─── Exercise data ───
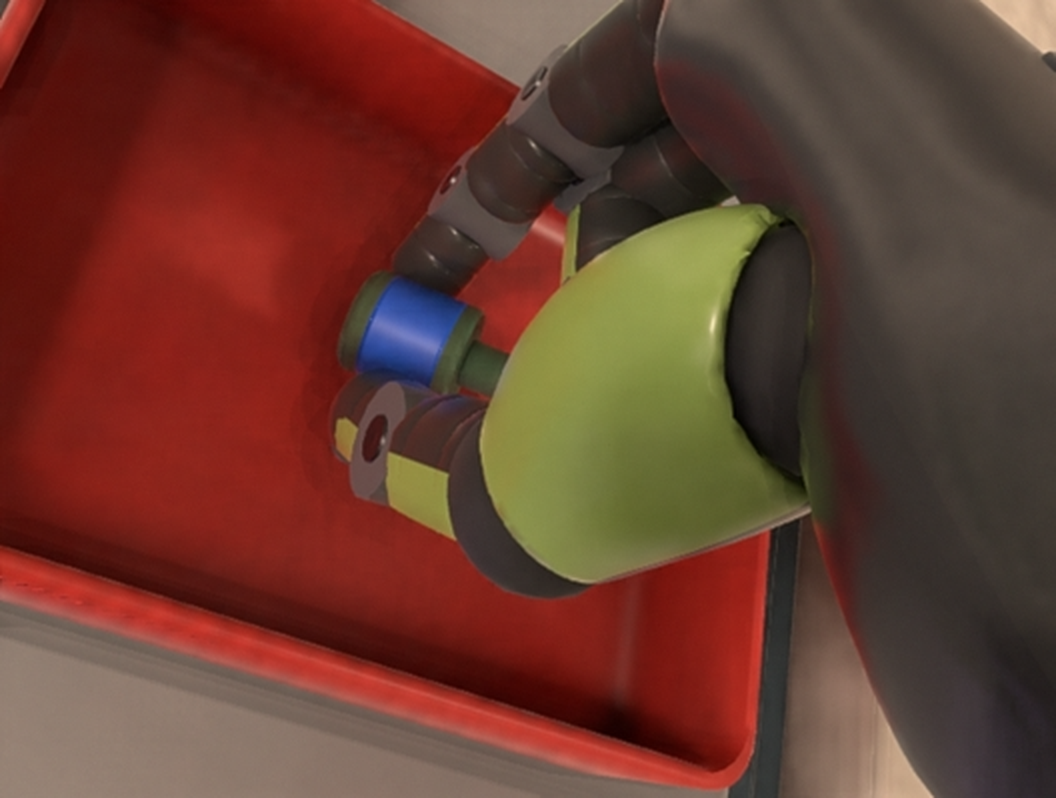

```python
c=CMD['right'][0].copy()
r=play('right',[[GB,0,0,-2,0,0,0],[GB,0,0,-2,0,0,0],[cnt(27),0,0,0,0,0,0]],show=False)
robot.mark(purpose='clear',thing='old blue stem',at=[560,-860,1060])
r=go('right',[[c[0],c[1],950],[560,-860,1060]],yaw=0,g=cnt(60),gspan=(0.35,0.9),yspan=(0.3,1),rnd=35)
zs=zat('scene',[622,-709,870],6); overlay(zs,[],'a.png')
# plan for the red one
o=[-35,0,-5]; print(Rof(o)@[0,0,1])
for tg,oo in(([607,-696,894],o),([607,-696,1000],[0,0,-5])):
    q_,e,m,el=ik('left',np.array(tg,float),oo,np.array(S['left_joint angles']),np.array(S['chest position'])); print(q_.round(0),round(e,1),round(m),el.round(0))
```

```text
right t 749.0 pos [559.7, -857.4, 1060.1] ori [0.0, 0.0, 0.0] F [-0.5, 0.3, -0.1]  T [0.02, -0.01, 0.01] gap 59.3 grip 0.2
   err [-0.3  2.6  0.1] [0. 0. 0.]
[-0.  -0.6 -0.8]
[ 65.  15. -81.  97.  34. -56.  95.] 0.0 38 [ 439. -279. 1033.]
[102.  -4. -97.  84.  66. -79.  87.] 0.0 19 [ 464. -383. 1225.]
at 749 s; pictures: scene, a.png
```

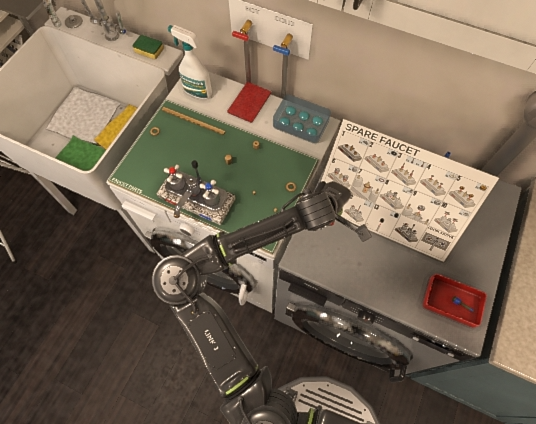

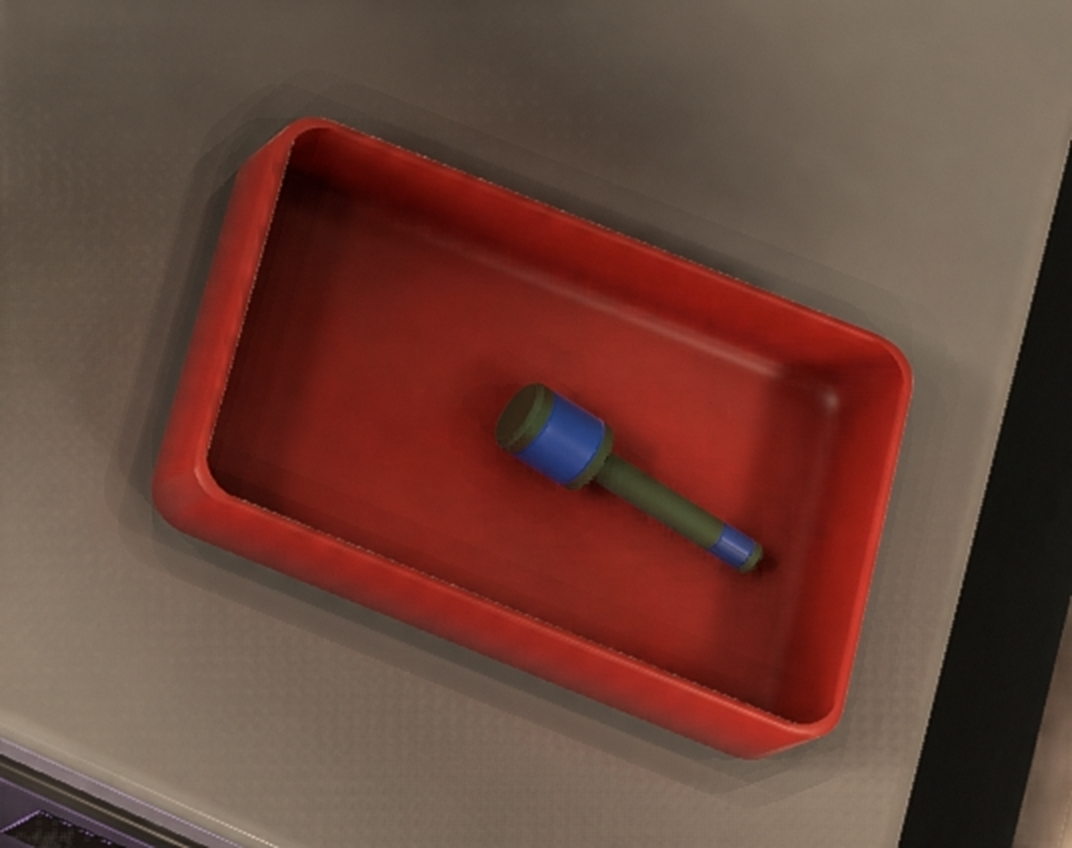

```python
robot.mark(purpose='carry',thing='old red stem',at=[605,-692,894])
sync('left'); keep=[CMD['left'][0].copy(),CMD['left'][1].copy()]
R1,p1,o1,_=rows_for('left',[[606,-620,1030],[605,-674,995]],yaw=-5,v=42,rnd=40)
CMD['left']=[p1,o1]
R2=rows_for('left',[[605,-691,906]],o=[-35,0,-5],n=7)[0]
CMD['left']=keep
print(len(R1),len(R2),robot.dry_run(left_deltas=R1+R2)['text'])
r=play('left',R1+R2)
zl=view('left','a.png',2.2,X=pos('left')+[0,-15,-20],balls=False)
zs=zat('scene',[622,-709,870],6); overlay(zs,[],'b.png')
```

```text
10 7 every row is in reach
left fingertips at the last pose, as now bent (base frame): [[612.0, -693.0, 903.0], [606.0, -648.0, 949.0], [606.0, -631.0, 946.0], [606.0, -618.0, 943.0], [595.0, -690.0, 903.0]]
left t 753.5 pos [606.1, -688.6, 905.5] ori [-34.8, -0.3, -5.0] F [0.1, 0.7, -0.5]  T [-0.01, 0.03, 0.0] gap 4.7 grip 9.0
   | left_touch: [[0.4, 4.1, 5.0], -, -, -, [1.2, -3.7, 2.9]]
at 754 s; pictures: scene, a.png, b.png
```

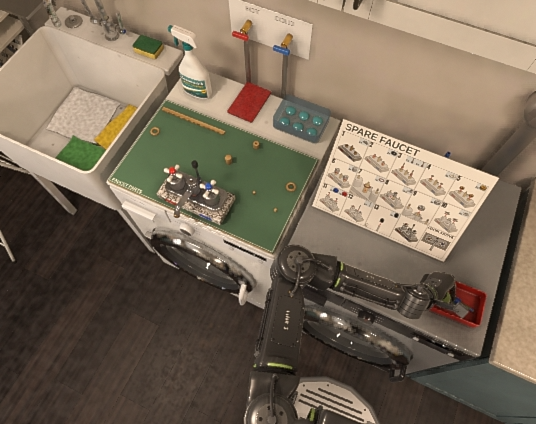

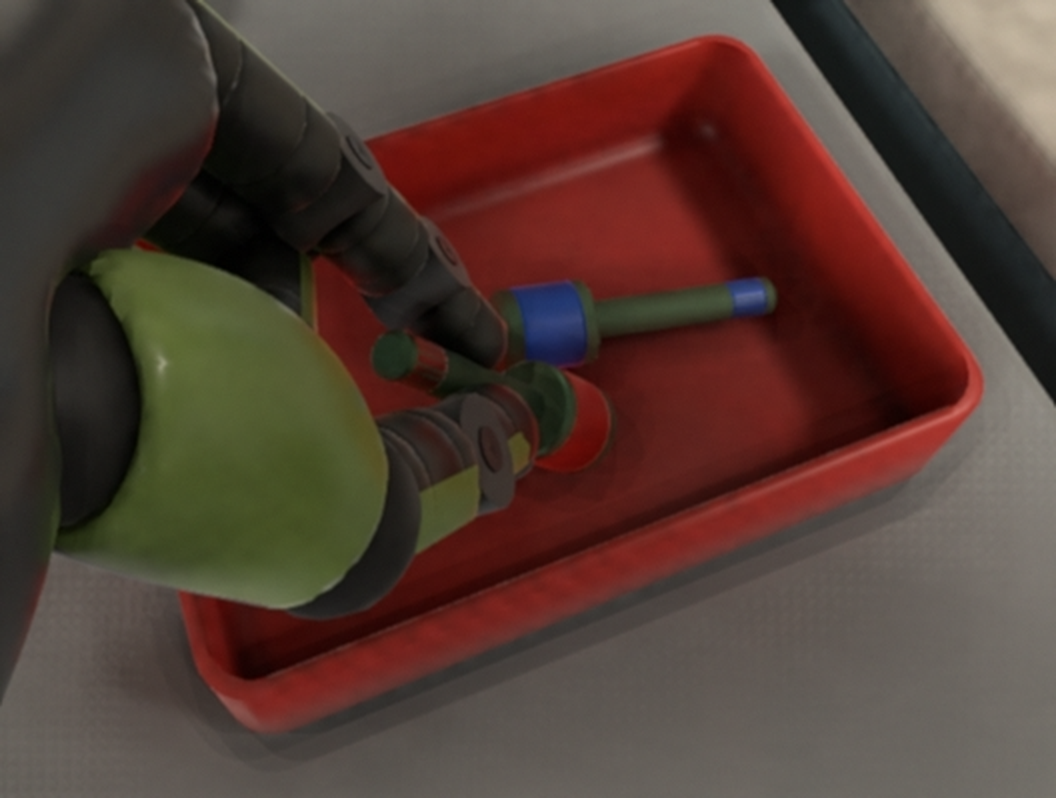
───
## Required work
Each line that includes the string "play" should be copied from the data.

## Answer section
r=play('right',[[GB,0,0,-2,0,0,0],[GB,0,0,-2,0,0,0],[cnt(27),0,0,0,0,0,0]],show=False)
r=play('left',R1+R2)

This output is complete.